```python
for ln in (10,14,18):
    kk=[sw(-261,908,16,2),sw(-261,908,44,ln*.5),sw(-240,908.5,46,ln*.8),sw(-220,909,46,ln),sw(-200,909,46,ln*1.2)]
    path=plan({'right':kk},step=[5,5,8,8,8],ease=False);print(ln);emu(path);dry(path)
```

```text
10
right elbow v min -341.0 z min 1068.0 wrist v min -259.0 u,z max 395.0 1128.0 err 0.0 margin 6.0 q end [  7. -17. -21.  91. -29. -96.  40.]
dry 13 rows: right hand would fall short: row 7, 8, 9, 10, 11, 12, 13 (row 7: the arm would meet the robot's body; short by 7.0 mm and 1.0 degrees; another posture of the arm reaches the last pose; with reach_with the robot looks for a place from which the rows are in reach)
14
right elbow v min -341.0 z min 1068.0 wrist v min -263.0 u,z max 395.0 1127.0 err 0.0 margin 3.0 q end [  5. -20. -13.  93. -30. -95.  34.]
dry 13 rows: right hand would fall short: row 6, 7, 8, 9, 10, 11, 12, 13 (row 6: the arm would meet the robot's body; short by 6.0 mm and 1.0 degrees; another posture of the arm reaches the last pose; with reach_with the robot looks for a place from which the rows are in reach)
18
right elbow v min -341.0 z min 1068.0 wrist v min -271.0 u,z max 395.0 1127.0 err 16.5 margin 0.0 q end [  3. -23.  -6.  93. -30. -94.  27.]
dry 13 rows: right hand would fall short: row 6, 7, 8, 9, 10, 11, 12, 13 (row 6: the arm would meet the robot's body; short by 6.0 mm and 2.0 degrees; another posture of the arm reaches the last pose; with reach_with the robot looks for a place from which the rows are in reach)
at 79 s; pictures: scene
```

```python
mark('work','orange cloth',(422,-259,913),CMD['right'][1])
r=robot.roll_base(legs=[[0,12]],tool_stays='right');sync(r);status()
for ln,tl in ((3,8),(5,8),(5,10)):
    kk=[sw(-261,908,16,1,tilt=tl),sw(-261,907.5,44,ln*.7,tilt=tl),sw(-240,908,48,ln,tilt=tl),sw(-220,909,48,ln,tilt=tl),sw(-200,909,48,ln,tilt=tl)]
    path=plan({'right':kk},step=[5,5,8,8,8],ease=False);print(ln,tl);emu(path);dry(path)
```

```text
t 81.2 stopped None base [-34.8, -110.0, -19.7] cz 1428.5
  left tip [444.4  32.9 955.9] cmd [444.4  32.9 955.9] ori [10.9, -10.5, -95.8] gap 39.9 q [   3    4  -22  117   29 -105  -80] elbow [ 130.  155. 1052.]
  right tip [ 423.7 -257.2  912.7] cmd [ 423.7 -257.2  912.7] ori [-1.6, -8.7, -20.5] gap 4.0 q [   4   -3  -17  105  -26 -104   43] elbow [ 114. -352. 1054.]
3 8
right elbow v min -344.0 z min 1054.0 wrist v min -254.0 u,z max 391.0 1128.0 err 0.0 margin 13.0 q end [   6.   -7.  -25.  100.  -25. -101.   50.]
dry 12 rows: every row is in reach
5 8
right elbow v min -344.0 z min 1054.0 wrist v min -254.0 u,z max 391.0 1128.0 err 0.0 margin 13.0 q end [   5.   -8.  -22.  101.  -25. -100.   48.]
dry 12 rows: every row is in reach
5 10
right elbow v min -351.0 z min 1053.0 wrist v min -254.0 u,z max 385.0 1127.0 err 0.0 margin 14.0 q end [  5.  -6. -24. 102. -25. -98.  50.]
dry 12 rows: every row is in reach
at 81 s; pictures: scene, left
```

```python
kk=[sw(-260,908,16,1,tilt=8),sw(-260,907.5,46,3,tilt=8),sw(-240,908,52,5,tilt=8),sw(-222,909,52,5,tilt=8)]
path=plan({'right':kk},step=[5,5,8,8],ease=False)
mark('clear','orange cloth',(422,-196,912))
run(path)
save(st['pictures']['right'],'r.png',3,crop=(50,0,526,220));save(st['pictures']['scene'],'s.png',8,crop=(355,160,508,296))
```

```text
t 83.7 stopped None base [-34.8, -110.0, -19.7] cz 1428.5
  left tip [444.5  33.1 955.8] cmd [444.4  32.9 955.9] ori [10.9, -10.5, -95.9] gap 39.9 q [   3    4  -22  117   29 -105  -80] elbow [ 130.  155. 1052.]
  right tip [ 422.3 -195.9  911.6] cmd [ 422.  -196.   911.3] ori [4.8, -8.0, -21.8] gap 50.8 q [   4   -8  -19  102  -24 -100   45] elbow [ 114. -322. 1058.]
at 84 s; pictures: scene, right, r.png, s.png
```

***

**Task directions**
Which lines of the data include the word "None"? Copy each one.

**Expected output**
t 81.2 stopped None base [-34.8, -110.0, -19.7] cz 1428.5
t 83.7 stopped None base [-34.8, -110.0, -19.7] cz 1428.5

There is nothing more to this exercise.